Investigation of vortex structure dynamics in angular domain and near the surface with deepening (Q2711653)

The paper deals with numerical simulation of formation of large two-dimensional stationary vortices in a near-wall flow of angular domain or deepening (circular lune). Considering the ideal incompressible fluid, the complex potential of the flow is determined by a conformal mapping of the physical domain onto the upper half-plane. The strength and coordinates of the stationary vortices are obtained as functions of its geometric parameters. The stationary vortex is shown to possess own eigenfrequency, which corresponds to the frequency of the vortex precession around the stationary point under the small disturbance of its position in stream. The presence of such an eigenfrequency develops the selective response of the stationary vortex and local separation zone generated by this vortex to small periodic disturbances of incoming flow. These external disturbances deviate the vortex with respect to its stationary position.
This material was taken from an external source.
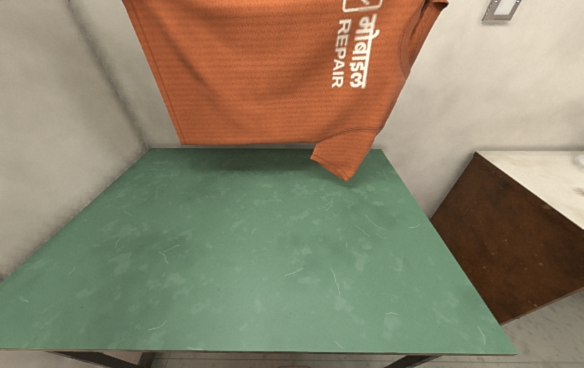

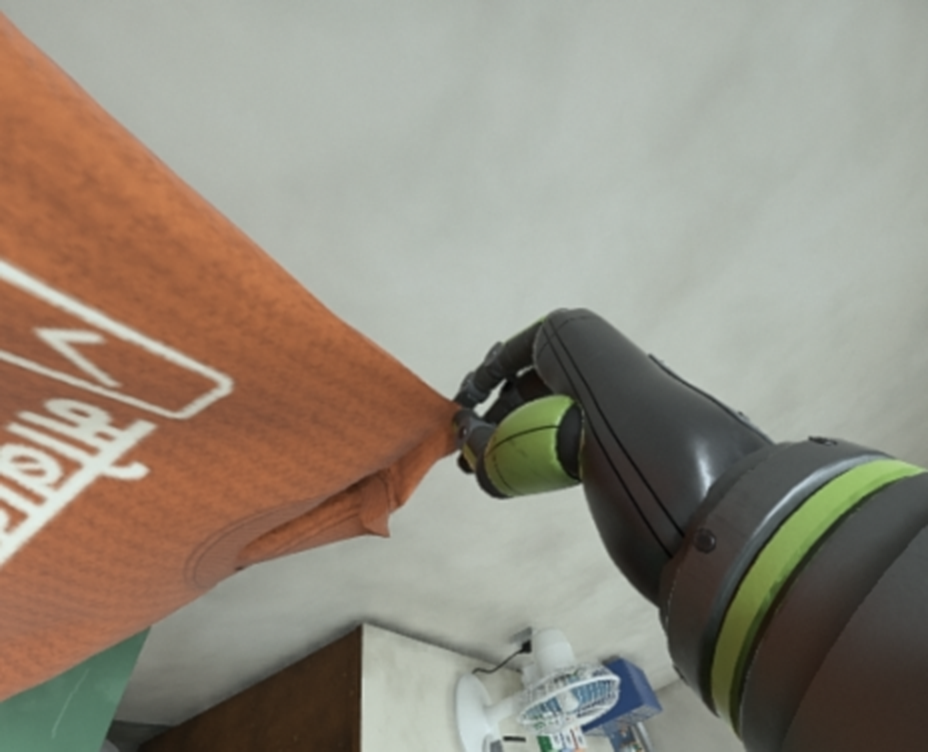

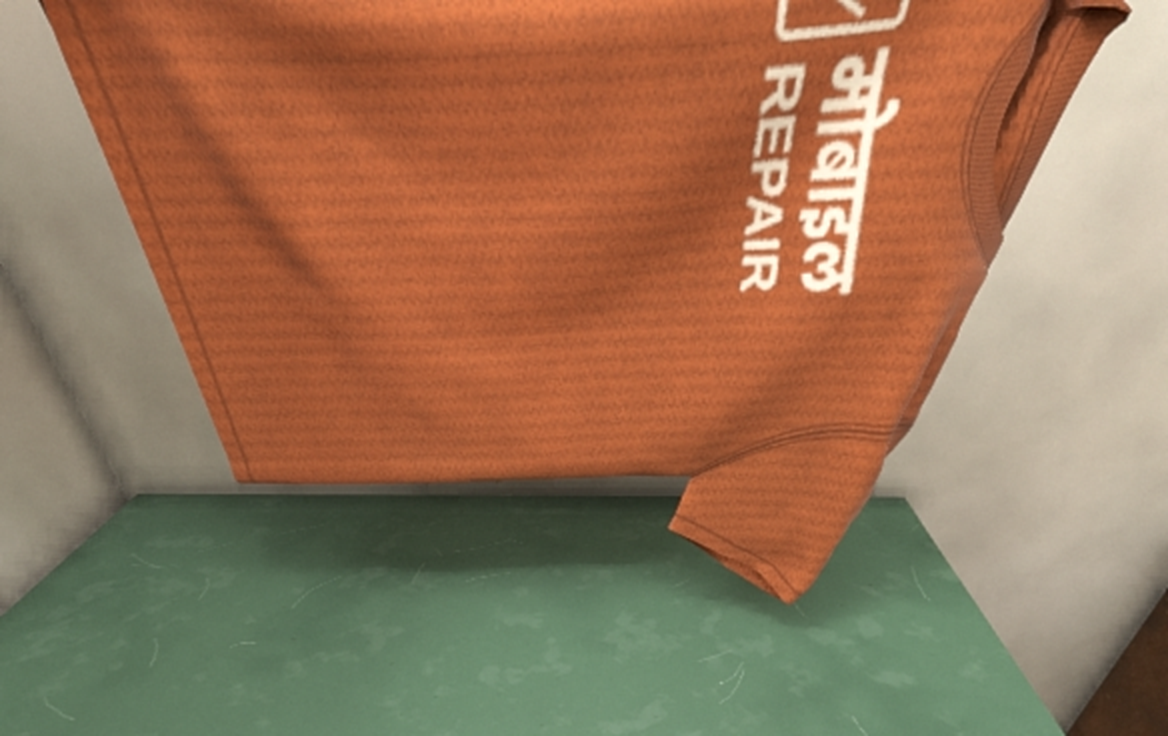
As a result, the vortex moves periodically along a closed trajectory of finite amplitude. Moreover, the dependence of the maximum deviation over period on the external disturbance frequency is of resonan character. A sharp increasing amplitude of the disturbed vortex motion, when the disturbance frequency approaches the vortex eigenfrequency, leads to the intensification of mixing and chaotic flow regime in local separate zones which are formed by standing vortices.